RockNess enjoyed some cosmetic changes for its sixth year, as the usual pair of large secondary tented stages had been replaced by one huge under-canvas arena, its sides open to allow audience overspill for a lineup of mainly dance artists. Despite the name, one of the festival's attractions is its focus on cutting edge electronic producers and DJs, and such acts were given equal prominence to more traditional guitar bands. Sunday in the second tent was curated by Rob Da Bank, for example, and featured riotous sets from Simian Mobile Disco, Fake Blood and Beardyman, the latter a huge draw for his beatboxing mash-up style. Elsewhere in the camp, young dance artists like Katy B, Jamie Smith of The xx and D/R/U/G/S appeared alongside the established likes of DJ Shadow, Andrew Weatherall and Erol Alkan.
Balanced against this was an equally well-chosen array of indie outfits, with Friday night's headliners Kasabian leading the way in riotous style. Saturday's second stage was an exclusively guitar-based line-up, including a winningly raw set of trashy rock from Glasgow's Sons & Daughters and some folk-tinged anthems from Edinburgh-based Frightened Rabbit, although sadly for final band The Cribs, almost everyone seemed to be flowing towards the main stage and the banks of Loch Ness for headliners the Chemical Brothers. Aided by a spectacular lightshow and an incredible soundsystem, the pair's apocalyptic mix of crunching electro and Big Beat revivalism was crowd-pleasing.

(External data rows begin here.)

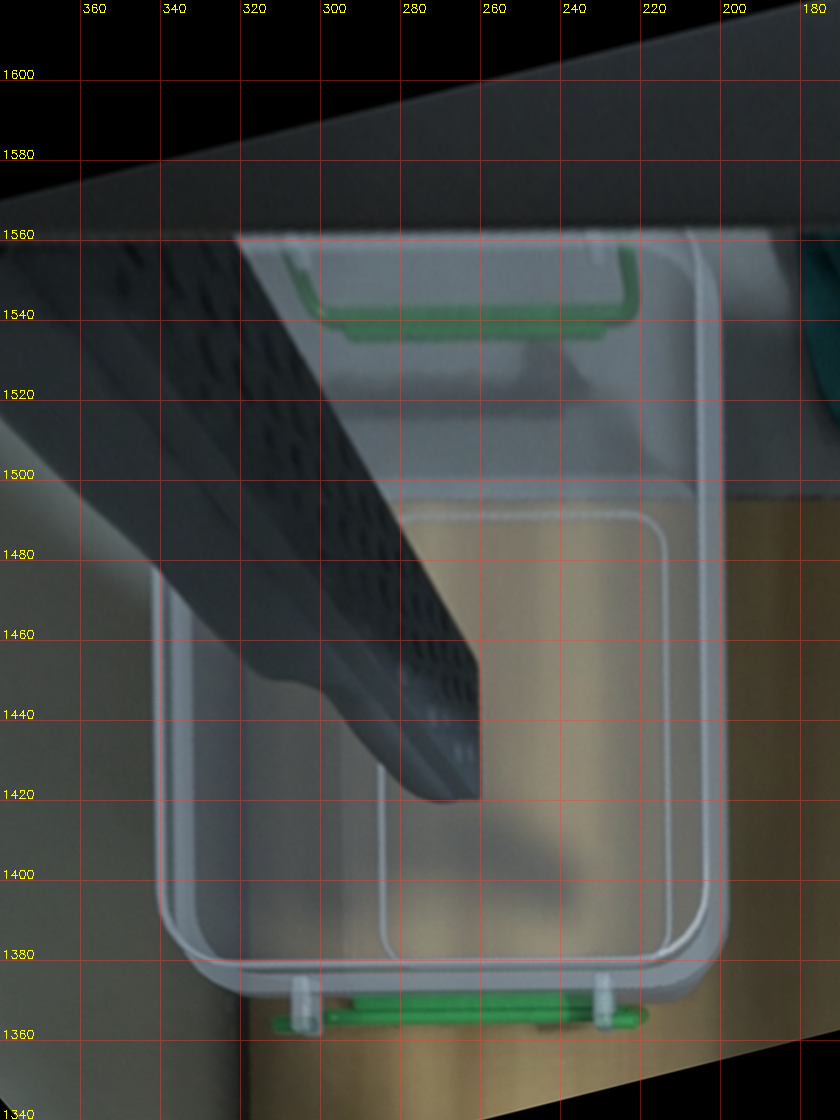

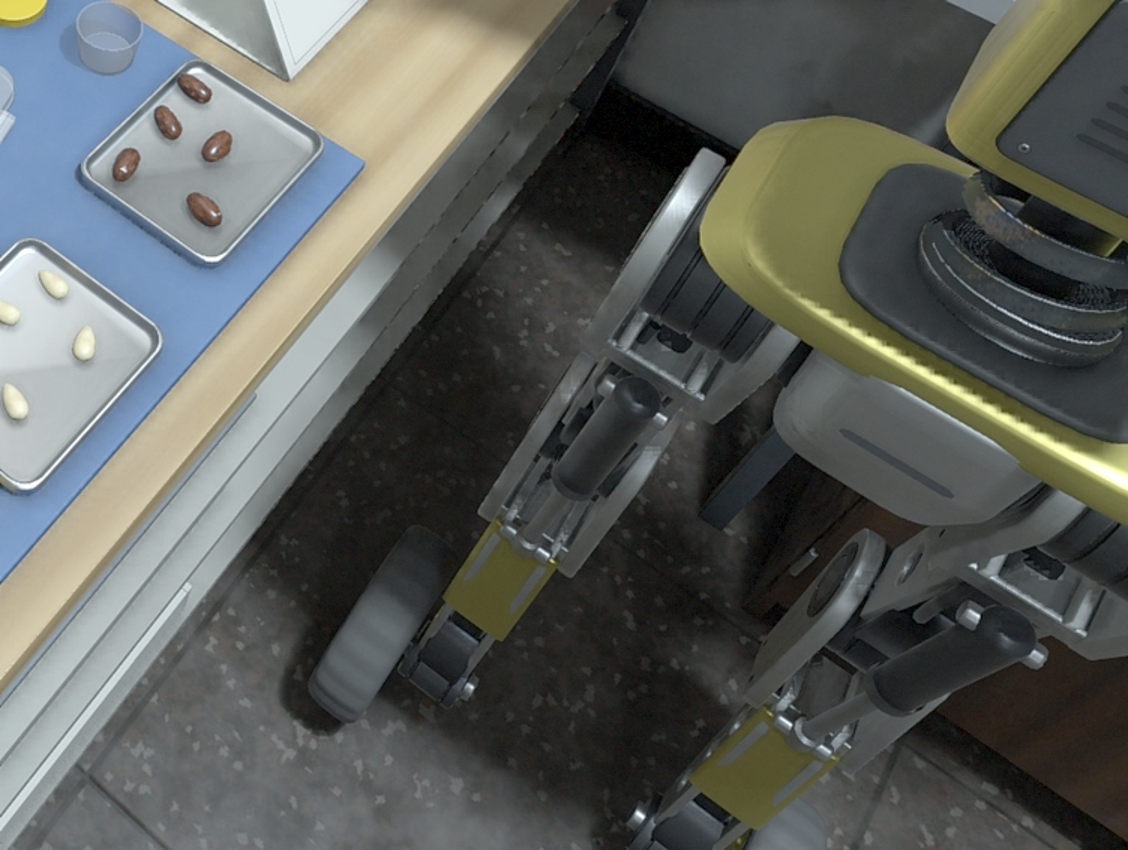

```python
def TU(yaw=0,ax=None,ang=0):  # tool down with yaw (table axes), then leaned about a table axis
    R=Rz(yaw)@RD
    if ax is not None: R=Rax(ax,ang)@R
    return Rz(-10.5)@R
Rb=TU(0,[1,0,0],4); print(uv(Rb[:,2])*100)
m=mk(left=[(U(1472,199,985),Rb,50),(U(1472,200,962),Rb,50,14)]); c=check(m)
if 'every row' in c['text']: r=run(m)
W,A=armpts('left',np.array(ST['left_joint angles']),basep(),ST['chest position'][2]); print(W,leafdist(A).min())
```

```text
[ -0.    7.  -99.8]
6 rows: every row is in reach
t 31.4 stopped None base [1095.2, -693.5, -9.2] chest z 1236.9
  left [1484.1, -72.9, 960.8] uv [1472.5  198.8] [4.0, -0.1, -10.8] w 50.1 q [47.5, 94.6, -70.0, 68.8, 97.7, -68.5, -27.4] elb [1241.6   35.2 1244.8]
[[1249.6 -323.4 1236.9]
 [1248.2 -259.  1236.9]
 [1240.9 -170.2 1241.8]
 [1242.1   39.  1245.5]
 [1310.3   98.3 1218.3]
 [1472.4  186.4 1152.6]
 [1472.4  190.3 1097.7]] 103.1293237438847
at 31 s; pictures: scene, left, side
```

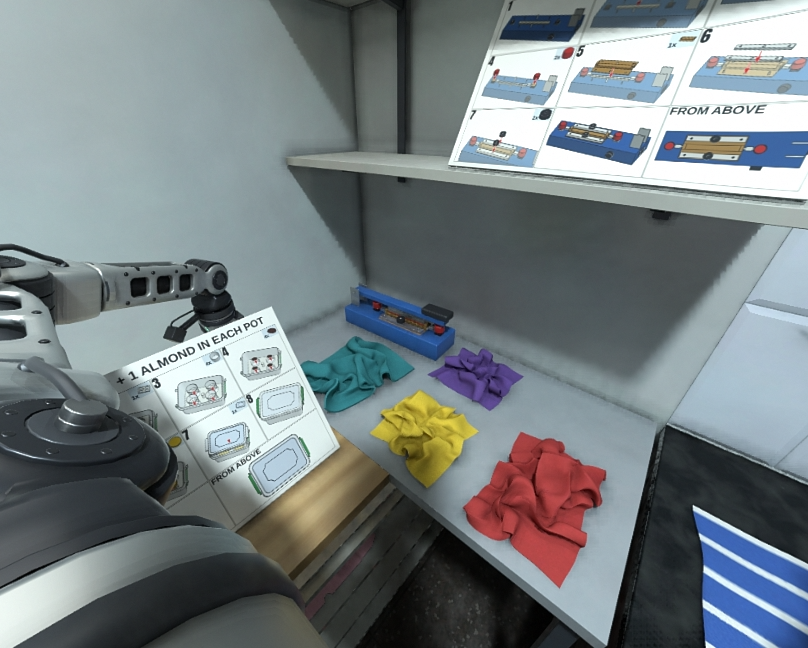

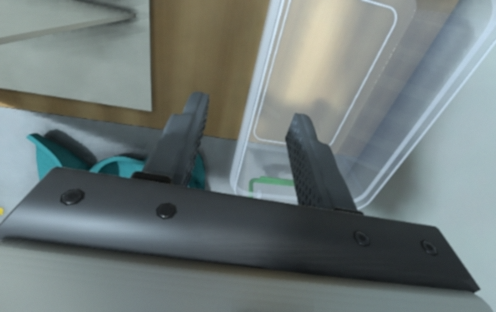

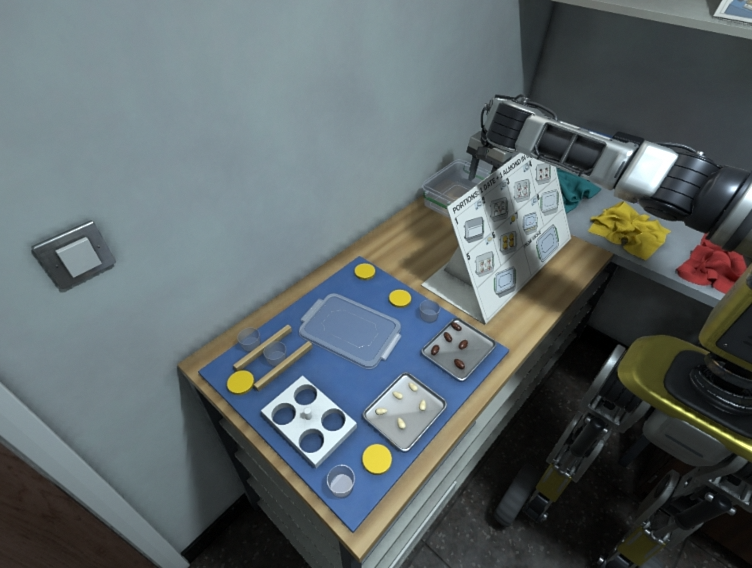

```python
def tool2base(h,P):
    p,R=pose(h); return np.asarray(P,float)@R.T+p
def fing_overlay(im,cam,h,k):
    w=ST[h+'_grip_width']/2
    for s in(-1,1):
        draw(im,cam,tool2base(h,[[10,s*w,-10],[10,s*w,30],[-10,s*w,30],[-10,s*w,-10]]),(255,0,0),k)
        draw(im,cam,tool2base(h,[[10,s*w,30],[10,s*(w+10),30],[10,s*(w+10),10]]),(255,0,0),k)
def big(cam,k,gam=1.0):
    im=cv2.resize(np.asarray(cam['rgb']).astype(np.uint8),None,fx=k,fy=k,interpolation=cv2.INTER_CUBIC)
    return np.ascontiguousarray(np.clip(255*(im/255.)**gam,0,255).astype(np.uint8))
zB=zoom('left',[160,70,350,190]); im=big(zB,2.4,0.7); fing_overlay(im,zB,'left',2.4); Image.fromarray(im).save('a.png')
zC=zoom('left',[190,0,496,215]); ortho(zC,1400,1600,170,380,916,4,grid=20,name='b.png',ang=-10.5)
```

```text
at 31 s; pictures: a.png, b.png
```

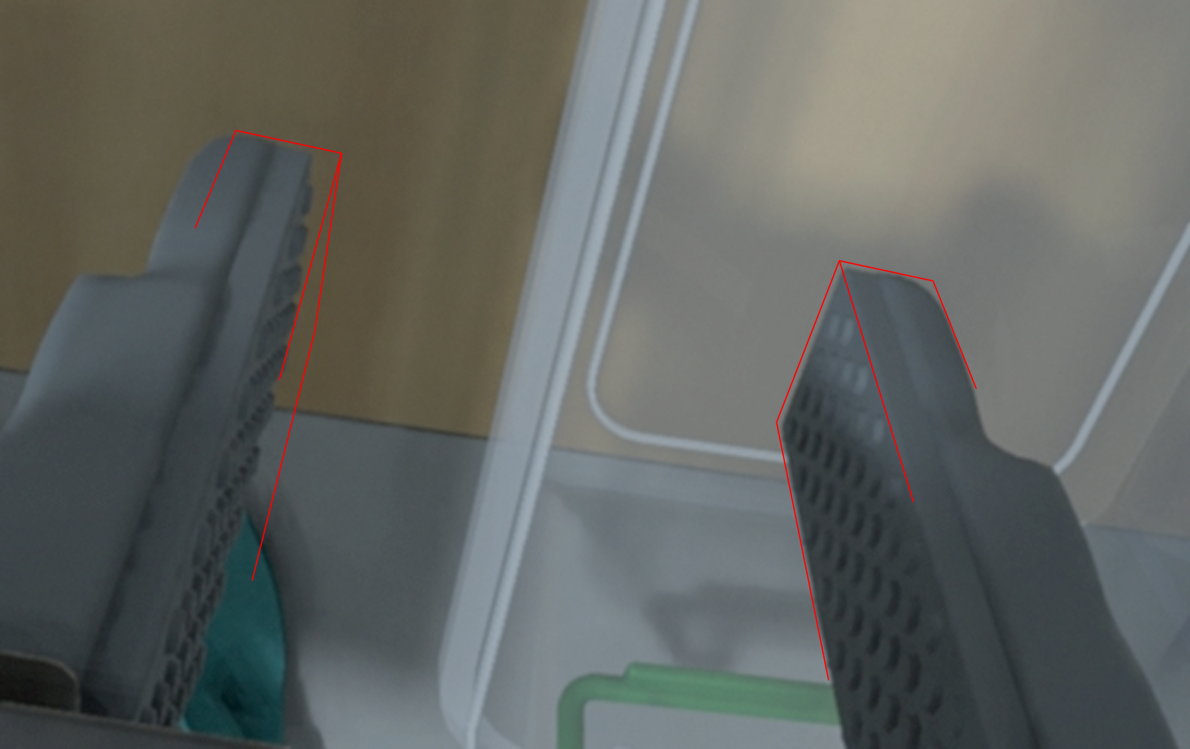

Next to this, Sunday's double header of local heroes Glasvegas and Paolo Nutini was positively sedate, although the former's anthemic sound is well suited to the larger stage and the latter is an artist transformed, a bona fide star following the success of his last album Sunny Side Up, with an impressive backing band and a nice line in covers (including Hot Chip's "Over & Over" and MGMT's "Time to Pretend"). It left us with a flavour of what has fast become one of the UK's most musically open-minded and well programmed mainstream festivals.